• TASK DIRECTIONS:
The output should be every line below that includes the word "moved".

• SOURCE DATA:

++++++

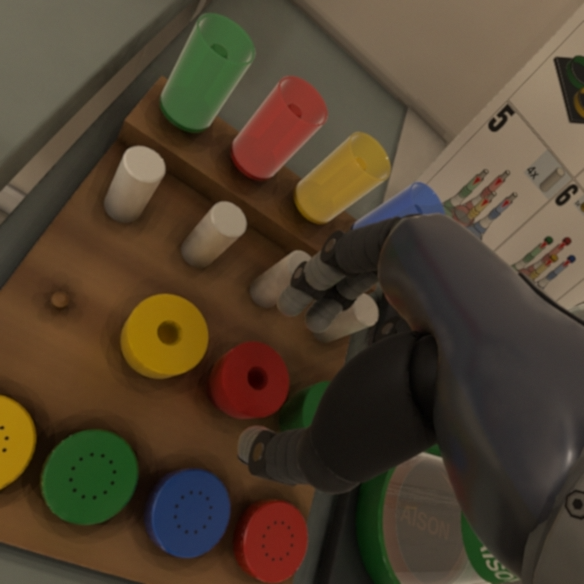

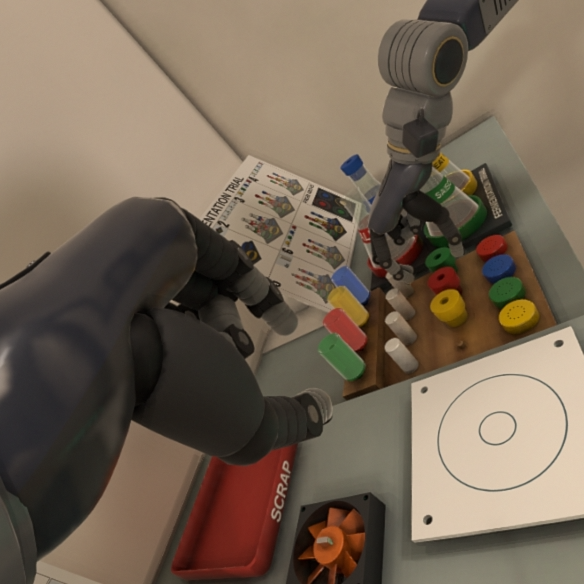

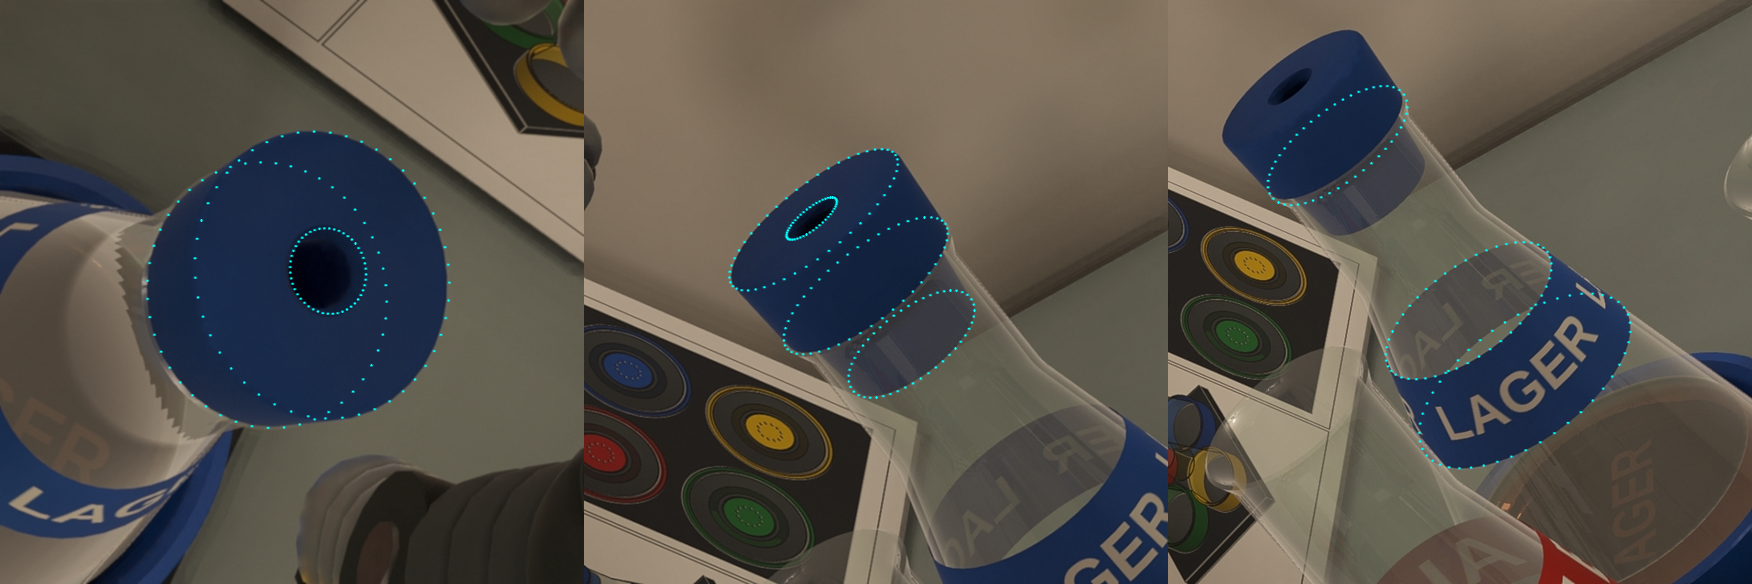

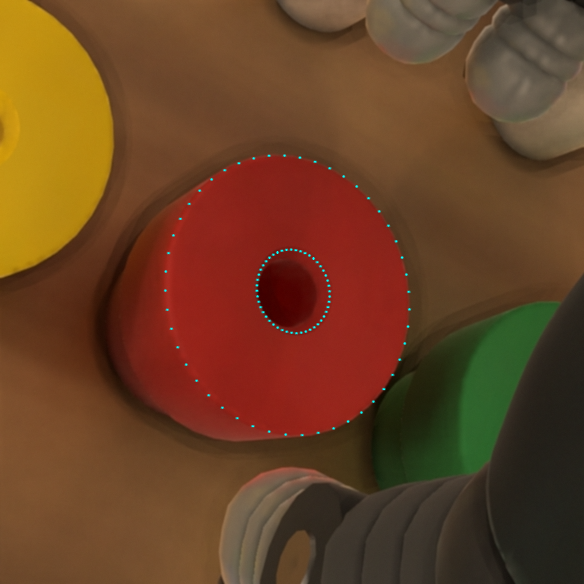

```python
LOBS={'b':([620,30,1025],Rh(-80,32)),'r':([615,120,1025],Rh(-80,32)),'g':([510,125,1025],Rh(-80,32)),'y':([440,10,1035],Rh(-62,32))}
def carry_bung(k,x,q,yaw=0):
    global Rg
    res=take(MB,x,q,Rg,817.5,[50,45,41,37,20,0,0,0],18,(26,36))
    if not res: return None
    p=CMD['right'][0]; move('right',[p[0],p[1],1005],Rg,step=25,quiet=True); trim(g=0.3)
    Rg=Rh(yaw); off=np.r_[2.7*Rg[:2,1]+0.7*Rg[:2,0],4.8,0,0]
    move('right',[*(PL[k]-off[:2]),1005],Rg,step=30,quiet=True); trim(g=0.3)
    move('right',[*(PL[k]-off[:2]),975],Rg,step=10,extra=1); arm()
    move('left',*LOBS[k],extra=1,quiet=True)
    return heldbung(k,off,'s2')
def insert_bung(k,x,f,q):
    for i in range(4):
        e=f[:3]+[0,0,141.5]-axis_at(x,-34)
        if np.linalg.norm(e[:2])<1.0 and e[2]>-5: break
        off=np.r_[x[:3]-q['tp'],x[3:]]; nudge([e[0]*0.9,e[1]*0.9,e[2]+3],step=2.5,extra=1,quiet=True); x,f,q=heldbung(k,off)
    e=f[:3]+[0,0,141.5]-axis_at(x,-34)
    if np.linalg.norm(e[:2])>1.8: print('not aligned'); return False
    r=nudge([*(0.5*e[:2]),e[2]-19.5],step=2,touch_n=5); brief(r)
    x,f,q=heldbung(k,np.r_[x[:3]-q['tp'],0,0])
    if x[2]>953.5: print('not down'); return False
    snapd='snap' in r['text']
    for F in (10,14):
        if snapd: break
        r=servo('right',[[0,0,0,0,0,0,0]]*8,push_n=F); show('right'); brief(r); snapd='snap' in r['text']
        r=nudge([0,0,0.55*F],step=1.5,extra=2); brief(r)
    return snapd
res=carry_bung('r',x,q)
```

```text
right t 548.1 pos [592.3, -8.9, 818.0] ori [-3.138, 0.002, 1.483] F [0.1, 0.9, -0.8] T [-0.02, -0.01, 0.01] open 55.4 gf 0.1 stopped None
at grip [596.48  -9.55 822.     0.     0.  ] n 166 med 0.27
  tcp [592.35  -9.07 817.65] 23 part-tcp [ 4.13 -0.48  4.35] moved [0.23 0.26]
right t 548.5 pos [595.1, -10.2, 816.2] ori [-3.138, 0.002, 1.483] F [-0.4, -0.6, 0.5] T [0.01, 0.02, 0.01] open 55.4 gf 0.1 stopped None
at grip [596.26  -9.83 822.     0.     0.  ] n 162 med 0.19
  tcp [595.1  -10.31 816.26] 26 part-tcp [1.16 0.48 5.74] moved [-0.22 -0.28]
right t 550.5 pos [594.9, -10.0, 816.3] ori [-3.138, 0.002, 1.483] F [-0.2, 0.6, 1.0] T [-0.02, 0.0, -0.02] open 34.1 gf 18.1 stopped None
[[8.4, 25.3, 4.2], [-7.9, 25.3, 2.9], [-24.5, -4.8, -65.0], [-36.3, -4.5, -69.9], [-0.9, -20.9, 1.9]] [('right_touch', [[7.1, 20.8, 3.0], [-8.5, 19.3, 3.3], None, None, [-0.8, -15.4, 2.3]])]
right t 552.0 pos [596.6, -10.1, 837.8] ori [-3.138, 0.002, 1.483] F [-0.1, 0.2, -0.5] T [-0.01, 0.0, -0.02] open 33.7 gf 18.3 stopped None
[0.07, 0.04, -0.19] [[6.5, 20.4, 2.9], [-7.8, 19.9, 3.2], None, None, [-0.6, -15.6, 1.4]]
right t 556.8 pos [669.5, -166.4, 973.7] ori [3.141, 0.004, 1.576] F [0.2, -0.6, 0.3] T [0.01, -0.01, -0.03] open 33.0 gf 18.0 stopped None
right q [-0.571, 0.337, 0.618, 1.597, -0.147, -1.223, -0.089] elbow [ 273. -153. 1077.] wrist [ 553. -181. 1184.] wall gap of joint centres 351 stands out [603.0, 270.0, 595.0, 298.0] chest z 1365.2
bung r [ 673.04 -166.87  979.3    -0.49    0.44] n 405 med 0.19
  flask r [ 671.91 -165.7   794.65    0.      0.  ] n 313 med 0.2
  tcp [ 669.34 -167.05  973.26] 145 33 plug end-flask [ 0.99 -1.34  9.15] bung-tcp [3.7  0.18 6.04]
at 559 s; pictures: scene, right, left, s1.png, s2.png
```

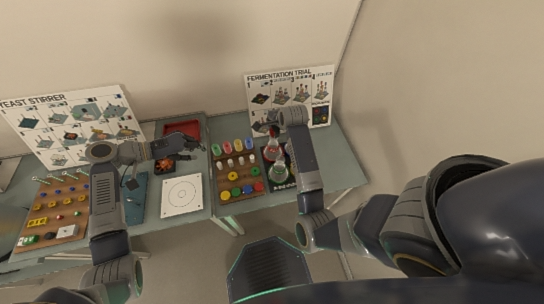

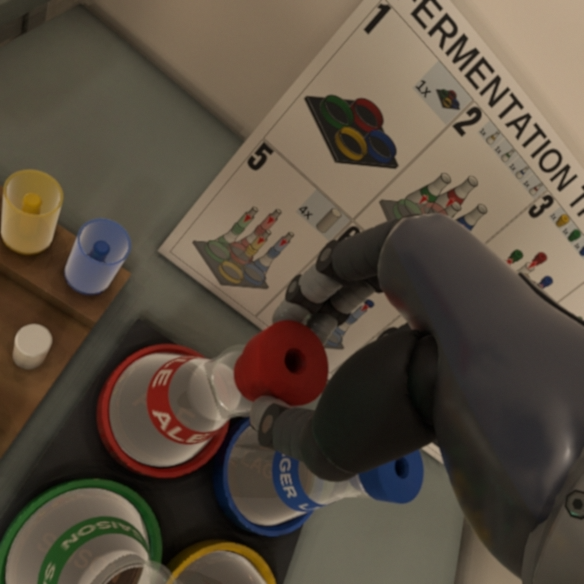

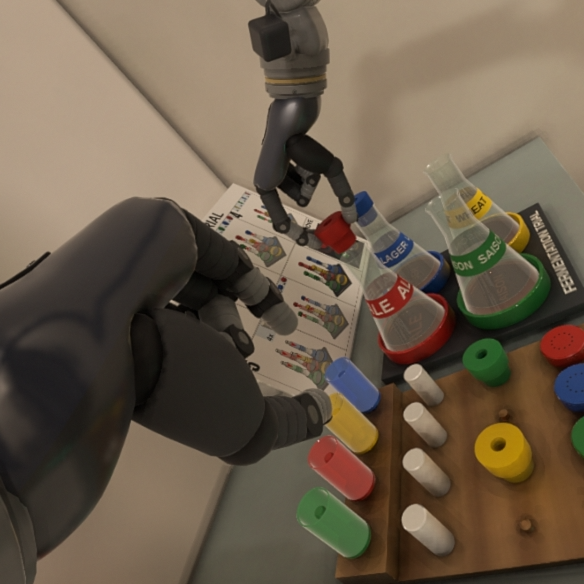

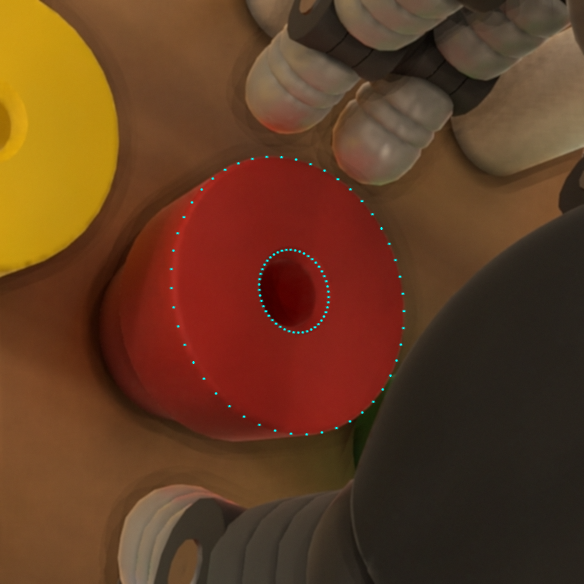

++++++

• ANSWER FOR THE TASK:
  tcp [592.35  -9.07 817.65] 23 part-tcp [ 4.13 -0.48  4.35] moved [0.23 0.26]
  tcp [595.1  -10.31 816.26] 26 part-tcp [1.16 0.48 5.74] moved [-0.22 -0.28]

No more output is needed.